Ronald Sabi, Moodubelle Sat, March-22-2014, 3:00
Indira Gandhi was one among the few most powerful leaders India has ever seen. She crushed Khalistan movement and nationalized banks. Today both these steps are seen mighty bold and saved India from further disaster. Corruption started showing ugly head after Indira s departure. Today we need a powerful leader like Indira to crush Kahmir problems and other major problems. At the current scenario, we can not see a person of this desired caliber!

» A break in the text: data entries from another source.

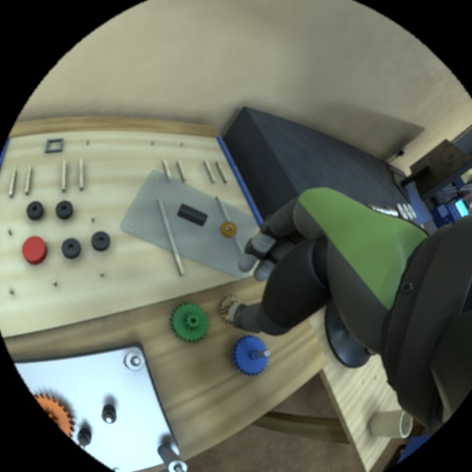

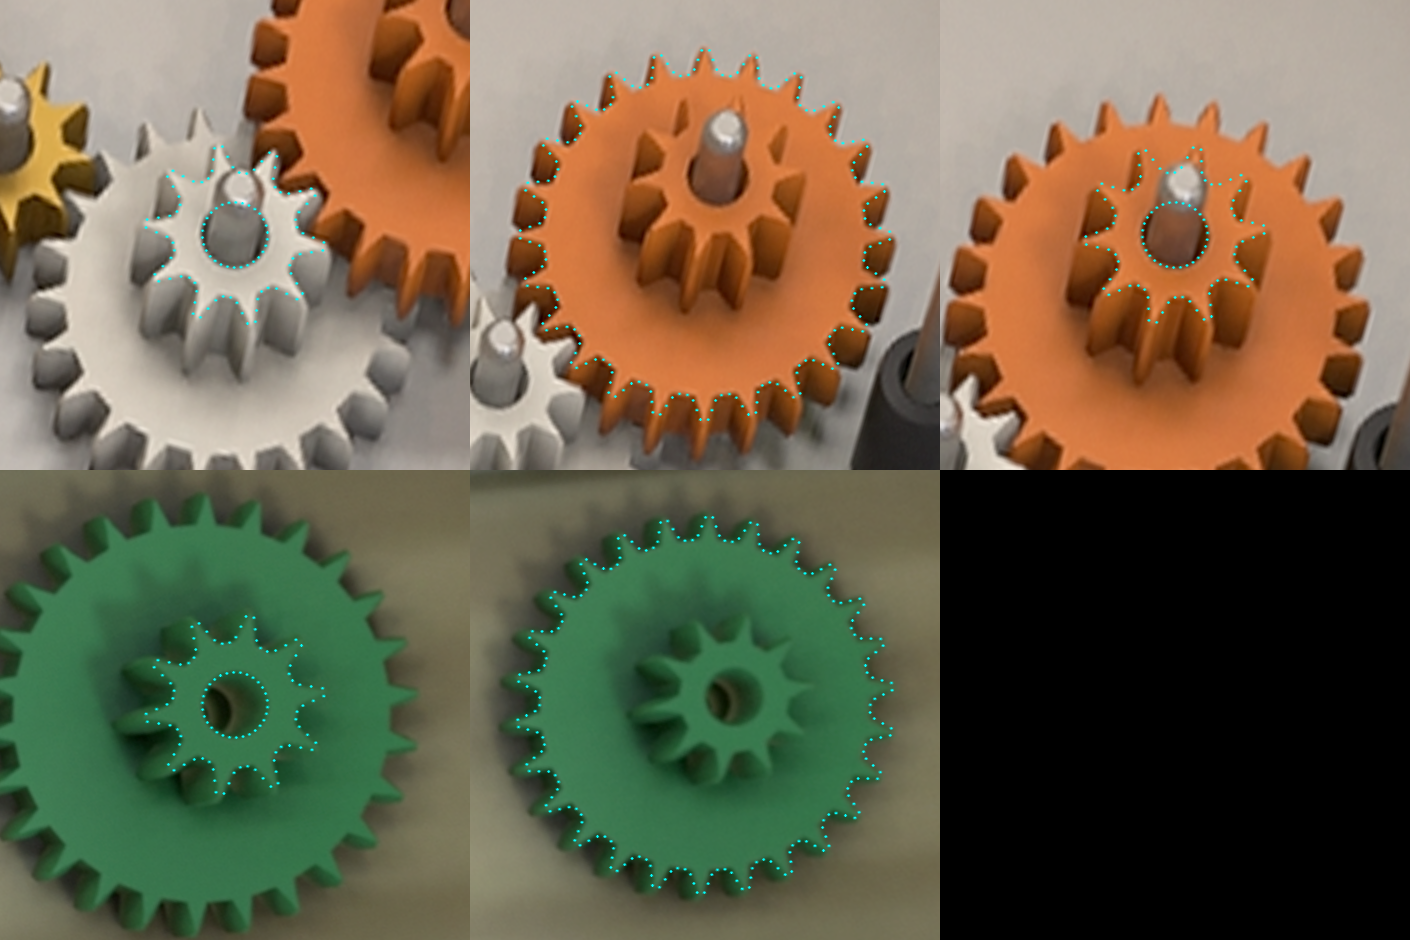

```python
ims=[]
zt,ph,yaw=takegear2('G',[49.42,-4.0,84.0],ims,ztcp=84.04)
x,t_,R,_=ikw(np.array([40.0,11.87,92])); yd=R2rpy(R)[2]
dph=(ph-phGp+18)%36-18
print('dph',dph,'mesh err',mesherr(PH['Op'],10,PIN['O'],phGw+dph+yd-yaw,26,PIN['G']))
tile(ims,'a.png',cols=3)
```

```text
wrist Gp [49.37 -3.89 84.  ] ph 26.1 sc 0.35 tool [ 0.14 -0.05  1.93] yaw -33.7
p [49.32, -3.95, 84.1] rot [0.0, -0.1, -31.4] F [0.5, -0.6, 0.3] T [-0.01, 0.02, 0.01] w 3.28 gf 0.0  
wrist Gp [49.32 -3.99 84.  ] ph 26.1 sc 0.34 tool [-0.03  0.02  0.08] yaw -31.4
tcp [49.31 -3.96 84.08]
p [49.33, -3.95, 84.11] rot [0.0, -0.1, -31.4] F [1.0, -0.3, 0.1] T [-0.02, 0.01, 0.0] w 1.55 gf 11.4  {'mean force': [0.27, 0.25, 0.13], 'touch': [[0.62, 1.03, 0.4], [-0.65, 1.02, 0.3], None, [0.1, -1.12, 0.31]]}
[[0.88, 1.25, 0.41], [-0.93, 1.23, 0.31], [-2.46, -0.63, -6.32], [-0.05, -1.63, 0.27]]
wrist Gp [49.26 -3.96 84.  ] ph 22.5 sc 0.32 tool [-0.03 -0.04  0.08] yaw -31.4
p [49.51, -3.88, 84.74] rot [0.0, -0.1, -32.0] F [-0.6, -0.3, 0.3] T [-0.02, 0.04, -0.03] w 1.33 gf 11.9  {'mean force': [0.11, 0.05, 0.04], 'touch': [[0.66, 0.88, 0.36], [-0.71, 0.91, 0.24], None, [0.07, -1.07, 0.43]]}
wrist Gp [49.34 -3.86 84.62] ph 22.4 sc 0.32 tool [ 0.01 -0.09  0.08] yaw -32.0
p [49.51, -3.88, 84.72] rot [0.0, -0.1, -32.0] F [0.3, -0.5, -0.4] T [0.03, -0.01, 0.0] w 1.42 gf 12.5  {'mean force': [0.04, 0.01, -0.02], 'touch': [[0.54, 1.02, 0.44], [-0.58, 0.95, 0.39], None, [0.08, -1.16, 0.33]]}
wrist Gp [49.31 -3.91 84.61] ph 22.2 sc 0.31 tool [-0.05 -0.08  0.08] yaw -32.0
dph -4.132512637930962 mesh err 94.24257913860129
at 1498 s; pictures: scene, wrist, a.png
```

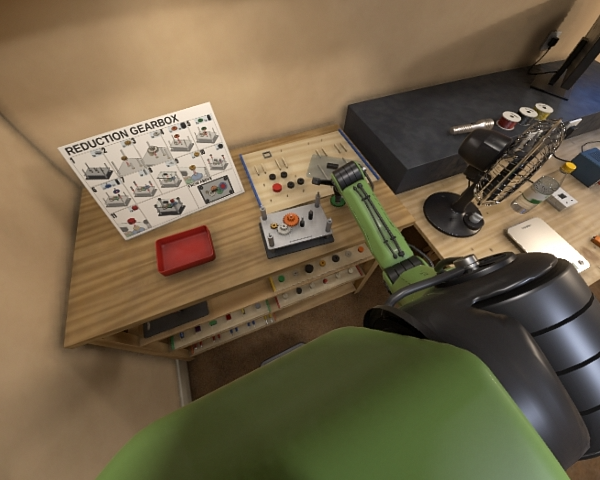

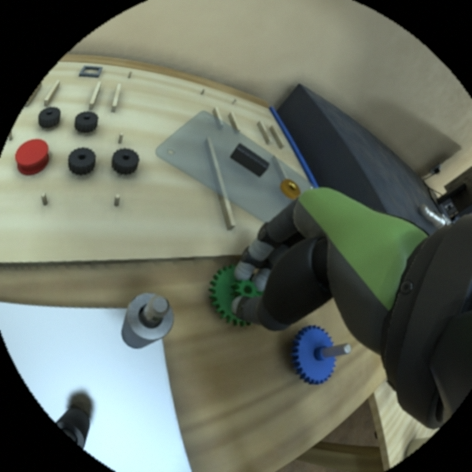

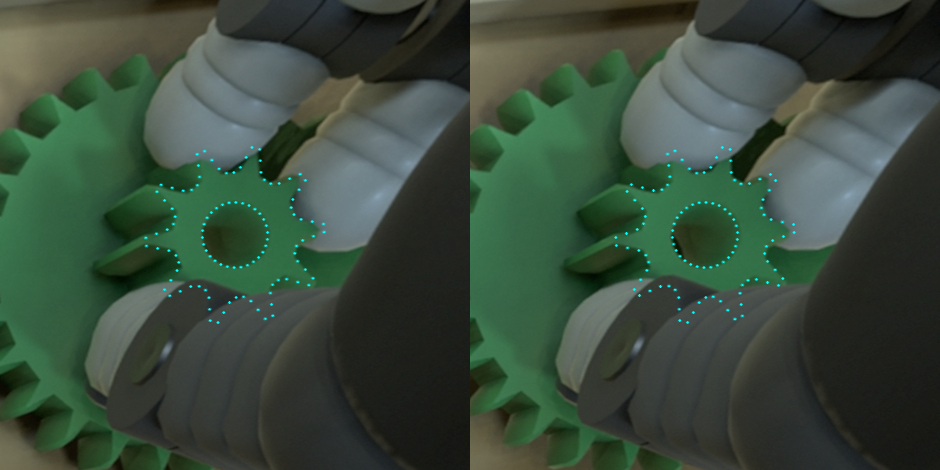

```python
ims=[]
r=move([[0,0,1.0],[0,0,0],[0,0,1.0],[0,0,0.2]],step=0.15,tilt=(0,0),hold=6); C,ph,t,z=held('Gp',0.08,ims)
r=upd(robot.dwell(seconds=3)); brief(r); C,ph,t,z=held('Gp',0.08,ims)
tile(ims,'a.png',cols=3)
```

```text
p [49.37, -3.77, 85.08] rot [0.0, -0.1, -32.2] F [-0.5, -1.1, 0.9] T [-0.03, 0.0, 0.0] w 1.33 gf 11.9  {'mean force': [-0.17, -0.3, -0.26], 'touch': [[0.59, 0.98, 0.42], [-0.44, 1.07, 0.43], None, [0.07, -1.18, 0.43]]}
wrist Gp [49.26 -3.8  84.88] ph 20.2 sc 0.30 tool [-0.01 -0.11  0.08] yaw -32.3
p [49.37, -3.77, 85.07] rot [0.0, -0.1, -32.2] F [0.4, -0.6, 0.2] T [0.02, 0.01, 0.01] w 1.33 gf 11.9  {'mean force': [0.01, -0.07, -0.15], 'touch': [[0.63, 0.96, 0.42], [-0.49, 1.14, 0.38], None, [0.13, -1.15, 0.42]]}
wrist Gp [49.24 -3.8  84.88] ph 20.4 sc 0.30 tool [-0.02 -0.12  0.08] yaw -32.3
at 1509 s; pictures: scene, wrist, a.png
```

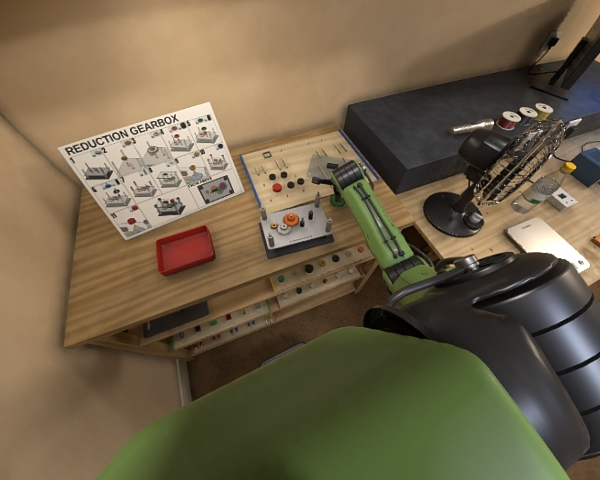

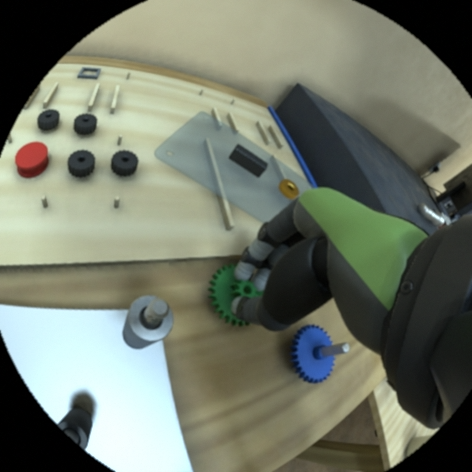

Philip Mudartha, Mumbai Fri, March-21-2014, 10:08
I saw Derek O Brien, TMC spokesperson and RS member, making an eloquent case for a non-BJP non-INC alternate front on a private TV channel. BJP at the head of NDA has ruled for six years. INC at the head of UPA rules since ten years. Both are two sides of the same coin. There is hardly ny difference on any policies except the social base they represent. Therefore, a third force must emerge. Only it is not yet on our political horizon. AAP holds such a promise, but it is just an enfante terrible yet.